Mayoritas ulama berdalil dengan ijma’ sahabat, yaitu bahwa mereka dahulu
berkumpul berjamaah di masjid untuk shalat tarawih pada masa Umar bin
Khatthab tanpa ada pengingkaran dari seorang pun. Hal ini menjadi alasan
terkuat disunnahkannya shalat tarawih secara berjamaah.
Namun, siapa saja yang memperhatikan dalil kedua belah pihak di atas akan
mendapati bahwa shalat tarawih berjamaah di masjid telah ada pada masa
Nabi SAW masih hidup.
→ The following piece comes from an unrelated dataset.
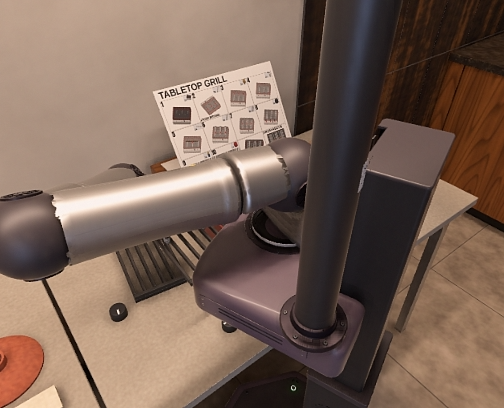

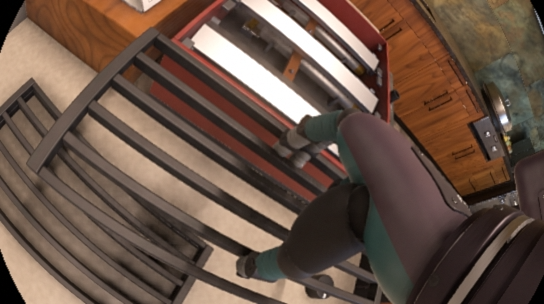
Akan tetapi, hal itu kemudian dihentikan karena
khawatir akan diwajibkan. Ini adalah salah satu bukti kasih sayang Nabi SAW
terhadap umatnya, bukan karena berjamaah menyelisihi petunjuk beliau.
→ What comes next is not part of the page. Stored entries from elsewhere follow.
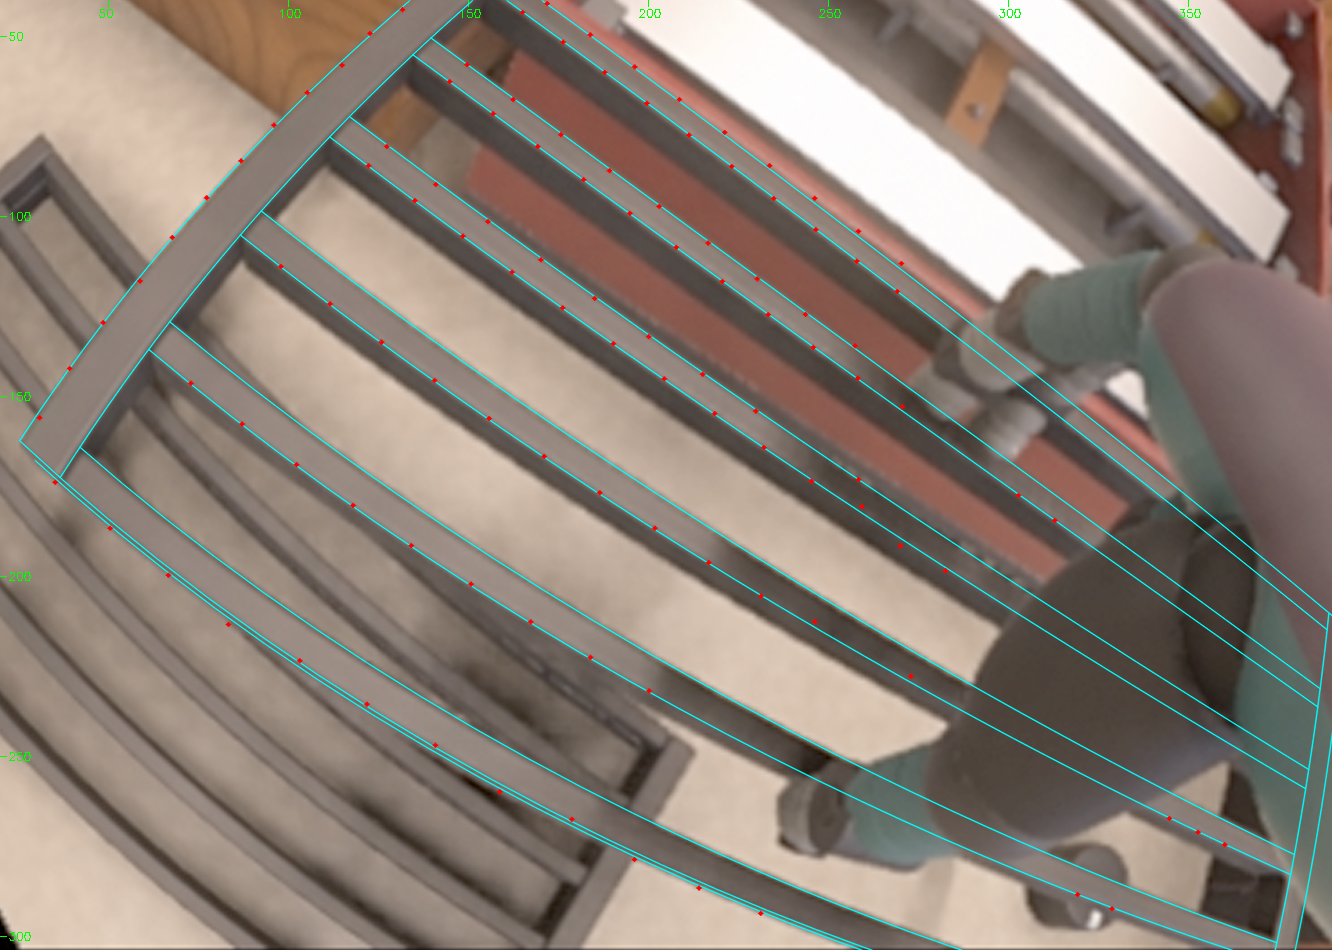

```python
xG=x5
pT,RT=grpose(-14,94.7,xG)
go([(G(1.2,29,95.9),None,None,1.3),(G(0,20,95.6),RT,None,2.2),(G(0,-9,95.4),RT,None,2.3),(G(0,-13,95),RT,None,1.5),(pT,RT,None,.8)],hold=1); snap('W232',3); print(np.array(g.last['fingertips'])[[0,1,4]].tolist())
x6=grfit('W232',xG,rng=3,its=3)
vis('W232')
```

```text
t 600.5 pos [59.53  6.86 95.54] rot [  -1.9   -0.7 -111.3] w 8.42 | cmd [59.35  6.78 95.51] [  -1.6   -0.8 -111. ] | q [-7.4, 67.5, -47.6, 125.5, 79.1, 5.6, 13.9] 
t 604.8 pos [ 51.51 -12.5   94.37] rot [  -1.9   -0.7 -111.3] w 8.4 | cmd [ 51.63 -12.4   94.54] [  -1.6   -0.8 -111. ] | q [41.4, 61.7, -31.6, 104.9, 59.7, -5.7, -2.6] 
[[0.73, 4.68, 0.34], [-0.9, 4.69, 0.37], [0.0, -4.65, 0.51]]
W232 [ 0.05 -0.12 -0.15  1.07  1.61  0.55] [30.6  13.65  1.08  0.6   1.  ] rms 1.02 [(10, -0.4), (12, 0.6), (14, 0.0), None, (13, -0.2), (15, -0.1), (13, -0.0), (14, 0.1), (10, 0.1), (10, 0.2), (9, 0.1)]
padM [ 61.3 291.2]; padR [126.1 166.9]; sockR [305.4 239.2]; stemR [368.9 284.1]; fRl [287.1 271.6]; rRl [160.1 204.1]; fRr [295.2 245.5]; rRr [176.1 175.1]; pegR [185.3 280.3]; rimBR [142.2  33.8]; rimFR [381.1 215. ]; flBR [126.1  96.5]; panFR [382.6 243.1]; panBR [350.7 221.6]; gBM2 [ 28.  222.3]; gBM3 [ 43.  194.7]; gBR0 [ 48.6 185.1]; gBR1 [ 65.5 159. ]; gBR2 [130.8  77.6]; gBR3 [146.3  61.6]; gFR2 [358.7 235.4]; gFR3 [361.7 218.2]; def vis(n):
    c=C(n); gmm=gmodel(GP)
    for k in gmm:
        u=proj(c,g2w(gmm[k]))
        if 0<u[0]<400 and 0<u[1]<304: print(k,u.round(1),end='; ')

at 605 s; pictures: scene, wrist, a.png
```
Adapun setelah beliau wafat, maka kekhawatiran ini menjadi hilang sehingga
hukumnya kembali kepada asalnya.
Adapun yang sedang kita bahas di sini, bukanlah termasuk dalam kategori
tercela, bahkan ia terpuji karena ia bersumber dari hadits yang menyatakan
tentang shalat tarawih secara berjamaah. Sedangkan larangan Nabi SAW itu
adalah karena alasan kekhawatiran akan diwajibkannya shalat tarawih,
sehingga setelah beliau wafat, kekhawatiran itu sudah hilang karena tidak
ada wahyu lagi setelah beliau wafat.